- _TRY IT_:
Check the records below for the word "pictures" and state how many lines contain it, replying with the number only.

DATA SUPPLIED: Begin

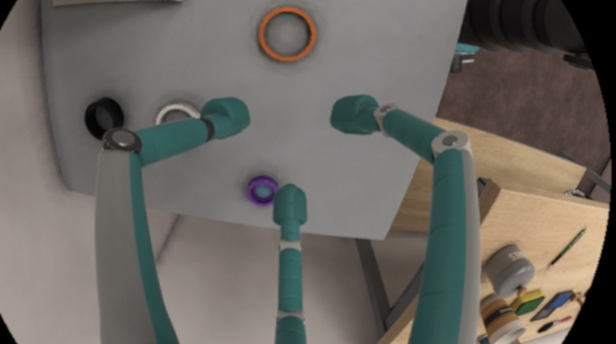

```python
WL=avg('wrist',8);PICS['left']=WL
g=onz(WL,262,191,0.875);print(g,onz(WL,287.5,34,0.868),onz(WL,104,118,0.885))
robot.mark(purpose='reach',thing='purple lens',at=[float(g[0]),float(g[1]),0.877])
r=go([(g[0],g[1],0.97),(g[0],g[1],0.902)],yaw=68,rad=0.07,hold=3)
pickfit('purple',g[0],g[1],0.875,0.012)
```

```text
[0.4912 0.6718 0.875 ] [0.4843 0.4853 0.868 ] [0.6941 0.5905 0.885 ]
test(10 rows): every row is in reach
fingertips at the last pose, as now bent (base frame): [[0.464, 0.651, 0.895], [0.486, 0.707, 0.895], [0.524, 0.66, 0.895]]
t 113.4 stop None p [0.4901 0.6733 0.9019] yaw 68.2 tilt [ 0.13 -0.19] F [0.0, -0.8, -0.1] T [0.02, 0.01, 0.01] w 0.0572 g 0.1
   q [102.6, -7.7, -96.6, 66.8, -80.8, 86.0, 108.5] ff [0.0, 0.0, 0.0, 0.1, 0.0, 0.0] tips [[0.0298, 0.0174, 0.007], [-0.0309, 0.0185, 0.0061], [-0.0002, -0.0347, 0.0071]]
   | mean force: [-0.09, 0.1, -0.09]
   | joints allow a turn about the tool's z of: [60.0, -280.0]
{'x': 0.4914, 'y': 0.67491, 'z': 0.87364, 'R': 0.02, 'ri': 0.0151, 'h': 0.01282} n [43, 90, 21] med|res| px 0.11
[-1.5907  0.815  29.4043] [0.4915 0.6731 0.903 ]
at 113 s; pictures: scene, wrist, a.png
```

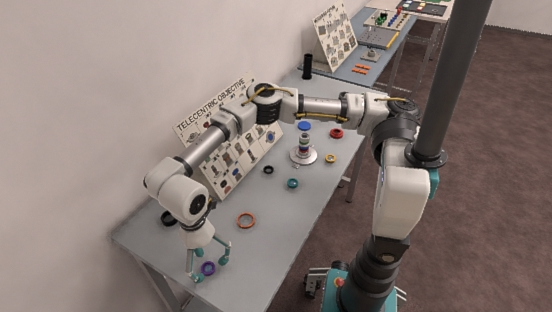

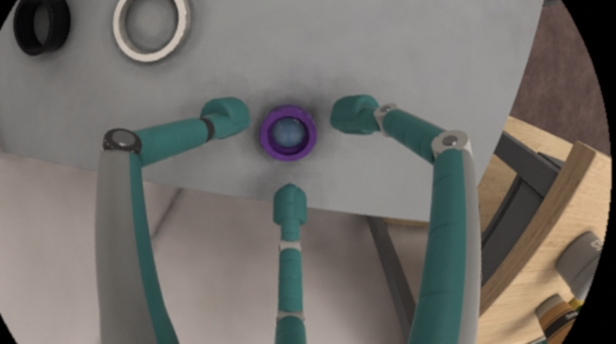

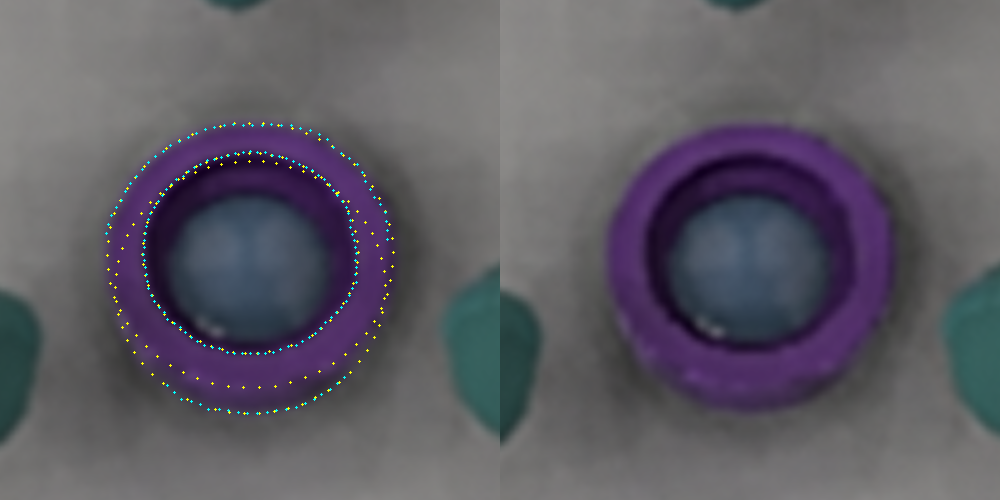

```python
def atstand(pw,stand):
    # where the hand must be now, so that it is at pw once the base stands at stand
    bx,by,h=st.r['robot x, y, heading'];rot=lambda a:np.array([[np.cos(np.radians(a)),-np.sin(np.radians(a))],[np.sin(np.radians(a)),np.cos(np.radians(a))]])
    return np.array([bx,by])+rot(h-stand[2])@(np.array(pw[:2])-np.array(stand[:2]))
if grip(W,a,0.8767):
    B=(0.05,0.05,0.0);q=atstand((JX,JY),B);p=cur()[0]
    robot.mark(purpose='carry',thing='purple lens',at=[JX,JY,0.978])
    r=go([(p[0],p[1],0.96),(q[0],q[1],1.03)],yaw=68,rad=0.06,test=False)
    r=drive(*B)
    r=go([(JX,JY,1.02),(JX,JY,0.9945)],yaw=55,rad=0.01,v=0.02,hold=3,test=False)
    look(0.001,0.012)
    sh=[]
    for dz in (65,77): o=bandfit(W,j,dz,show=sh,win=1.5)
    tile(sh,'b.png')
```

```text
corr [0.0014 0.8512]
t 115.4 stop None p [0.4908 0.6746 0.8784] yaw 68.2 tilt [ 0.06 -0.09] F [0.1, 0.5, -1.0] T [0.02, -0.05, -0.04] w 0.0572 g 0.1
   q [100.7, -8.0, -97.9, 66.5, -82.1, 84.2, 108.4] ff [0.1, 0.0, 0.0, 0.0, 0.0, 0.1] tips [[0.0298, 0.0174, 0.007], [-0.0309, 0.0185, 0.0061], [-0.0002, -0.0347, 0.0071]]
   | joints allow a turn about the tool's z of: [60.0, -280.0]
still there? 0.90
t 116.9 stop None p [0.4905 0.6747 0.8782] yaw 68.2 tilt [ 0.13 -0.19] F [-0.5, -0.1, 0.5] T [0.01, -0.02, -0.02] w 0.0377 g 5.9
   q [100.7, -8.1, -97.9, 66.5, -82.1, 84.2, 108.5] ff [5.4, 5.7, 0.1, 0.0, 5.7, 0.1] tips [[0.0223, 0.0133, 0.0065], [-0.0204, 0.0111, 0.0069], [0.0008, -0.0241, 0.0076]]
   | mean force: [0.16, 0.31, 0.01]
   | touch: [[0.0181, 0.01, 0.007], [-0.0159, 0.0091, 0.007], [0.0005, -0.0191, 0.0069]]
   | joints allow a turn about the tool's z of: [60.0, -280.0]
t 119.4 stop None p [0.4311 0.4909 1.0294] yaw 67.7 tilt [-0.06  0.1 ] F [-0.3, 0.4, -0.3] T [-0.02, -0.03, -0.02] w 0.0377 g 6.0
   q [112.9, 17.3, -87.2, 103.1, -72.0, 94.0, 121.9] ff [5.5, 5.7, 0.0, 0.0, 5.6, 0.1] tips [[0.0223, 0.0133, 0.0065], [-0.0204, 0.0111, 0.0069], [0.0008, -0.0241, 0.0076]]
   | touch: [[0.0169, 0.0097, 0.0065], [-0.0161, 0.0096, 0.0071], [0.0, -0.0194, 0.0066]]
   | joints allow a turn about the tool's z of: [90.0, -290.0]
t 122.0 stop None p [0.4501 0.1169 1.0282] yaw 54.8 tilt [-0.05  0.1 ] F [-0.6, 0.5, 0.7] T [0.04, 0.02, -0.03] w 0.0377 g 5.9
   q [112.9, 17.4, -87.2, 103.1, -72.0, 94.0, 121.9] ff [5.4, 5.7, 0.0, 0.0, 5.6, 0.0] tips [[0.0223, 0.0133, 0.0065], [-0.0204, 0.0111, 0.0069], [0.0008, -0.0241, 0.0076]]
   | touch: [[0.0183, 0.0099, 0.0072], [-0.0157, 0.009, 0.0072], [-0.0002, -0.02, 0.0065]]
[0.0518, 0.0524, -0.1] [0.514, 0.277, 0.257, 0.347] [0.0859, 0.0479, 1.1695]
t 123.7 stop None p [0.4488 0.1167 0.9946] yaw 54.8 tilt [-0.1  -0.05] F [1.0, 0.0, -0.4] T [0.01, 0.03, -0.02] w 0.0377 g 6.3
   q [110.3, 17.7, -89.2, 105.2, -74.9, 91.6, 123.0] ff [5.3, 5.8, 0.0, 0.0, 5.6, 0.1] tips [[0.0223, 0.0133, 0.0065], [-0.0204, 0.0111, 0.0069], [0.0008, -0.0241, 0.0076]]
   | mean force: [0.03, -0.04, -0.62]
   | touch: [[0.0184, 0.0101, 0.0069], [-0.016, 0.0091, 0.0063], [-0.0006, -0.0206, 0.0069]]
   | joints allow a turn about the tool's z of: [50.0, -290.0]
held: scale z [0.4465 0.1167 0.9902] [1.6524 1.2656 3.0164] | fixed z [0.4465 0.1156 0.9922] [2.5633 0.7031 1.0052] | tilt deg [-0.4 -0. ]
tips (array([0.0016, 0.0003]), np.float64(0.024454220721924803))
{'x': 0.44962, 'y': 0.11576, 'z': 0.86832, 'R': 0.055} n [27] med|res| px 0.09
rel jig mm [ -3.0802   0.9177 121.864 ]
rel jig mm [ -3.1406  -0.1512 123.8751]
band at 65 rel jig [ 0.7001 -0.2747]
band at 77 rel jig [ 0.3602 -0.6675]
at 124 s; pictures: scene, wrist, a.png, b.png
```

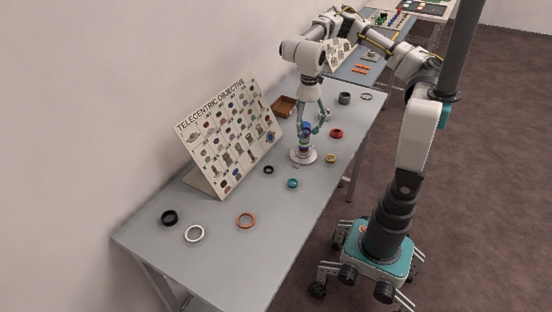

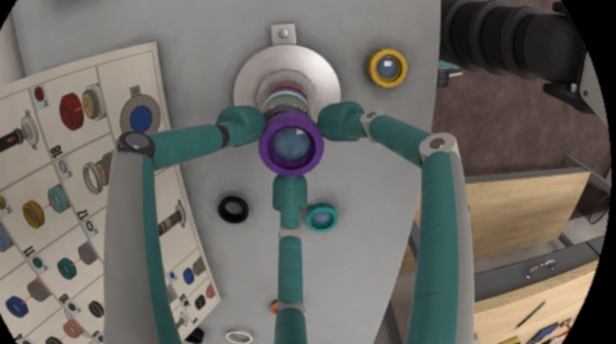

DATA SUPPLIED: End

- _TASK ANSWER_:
2